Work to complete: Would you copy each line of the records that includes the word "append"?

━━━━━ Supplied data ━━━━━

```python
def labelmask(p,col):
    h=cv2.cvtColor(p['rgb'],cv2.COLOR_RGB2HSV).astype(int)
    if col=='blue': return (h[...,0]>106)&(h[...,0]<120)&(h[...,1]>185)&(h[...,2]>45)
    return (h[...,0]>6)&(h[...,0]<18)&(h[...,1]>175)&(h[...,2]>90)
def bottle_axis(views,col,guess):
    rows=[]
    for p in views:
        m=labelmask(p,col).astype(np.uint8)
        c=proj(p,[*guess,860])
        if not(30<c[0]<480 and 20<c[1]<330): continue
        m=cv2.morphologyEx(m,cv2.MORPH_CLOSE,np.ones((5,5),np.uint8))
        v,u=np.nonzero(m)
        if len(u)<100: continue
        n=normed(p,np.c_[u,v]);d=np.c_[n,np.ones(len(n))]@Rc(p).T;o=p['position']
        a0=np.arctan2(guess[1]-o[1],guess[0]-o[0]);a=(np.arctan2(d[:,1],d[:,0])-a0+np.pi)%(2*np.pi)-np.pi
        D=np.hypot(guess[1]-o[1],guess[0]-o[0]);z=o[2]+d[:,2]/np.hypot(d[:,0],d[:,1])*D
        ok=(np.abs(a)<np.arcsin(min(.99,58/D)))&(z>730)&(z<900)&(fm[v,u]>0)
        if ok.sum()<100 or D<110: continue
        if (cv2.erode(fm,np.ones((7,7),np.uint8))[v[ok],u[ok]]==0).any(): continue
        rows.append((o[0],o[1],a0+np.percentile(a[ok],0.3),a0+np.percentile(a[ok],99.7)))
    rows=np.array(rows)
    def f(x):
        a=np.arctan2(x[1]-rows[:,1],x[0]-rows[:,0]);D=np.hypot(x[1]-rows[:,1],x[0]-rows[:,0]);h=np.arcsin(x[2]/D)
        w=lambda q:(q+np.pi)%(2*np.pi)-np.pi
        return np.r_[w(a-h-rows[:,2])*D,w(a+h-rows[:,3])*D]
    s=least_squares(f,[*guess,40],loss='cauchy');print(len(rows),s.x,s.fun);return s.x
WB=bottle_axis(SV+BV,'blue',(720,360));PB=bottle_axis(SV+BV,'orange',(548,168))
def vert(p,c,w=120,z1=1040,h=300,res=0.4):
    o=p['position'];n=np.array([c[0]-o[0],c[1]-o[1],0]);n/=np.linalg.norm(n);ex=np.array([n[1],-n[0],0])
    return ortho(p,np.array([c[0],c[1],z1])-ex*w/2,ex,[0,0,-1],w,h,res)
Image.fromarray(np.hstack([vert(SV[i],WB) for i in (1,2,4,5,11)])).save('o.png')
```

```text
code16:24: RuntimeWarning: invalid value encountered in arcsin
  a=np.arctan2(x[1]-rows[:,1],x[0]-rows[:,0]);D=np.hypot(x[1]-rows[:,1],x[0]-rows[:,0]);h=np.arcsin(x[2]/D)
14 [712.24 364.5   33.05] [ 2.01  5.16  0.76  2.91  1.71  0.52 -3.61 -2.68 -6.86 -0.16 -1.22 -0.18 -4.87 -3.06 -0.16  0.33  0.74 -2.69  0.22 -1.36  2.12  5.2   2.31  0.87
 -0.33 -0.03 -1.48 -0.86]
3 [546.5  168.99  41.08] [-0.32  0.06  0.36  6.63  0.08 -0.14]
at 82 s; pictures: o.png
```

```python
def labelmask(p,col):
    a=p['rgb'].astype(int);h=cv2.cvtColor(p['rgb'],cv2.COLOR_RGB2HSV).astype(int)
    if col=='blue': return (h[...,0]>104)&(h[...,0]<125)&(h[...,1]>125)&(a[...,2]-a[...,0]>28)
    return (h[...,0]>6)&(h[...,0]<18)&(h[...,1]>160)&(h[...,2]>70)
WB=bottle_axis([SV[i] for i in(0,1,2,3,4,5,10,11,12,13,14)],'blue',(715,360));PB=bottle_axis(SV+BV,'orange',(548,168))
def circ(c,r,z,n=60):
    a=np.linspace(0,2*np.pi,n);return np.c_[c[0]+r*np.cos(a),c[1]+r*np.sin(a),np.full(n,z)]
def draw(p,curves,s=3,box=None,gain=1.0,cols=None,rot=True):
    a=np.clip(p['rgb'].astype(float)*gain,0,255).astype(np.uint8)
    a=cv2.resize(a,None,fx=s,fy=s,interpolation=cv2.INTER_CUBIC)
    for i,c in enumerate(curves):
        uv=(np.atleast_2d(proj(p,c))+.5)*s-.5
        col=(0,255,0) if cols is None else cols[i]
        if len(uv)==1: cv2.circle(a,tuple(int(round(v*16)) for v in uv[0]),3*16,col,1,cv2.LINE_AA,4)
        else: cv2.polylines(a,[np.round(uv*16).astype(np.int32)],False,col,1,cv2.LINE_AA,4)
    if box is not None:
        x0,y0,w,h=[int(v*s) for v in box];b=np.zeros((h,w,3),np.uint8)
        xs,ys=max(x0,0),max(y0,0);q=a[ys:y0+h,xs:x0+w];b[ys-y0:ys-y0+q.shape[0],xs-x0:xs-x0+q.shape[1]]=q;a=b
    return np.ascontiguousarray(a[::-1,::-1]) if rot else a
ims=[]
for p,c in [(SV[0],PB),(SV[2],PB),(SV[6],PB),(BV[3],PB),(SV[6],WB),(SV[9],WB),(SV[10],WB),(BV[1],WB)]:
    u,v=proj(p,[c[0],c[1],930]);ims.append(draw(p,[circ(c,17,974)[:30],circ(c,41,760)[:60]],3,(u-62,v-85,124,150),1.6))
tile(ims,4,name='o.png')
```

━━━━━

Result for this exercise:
        rows.append((o[0],o[1],a0+np.percentile(a[ok],0.3),a0+np.percentile(a[ok],99.7)))
    u,v=proj(p,[c[0],c[1],930]);ims.append(draw(p,[circ(c,17,974)[:30],circ(c,41,760)[:60]],3,(u-62,v-85,124,150),1.6))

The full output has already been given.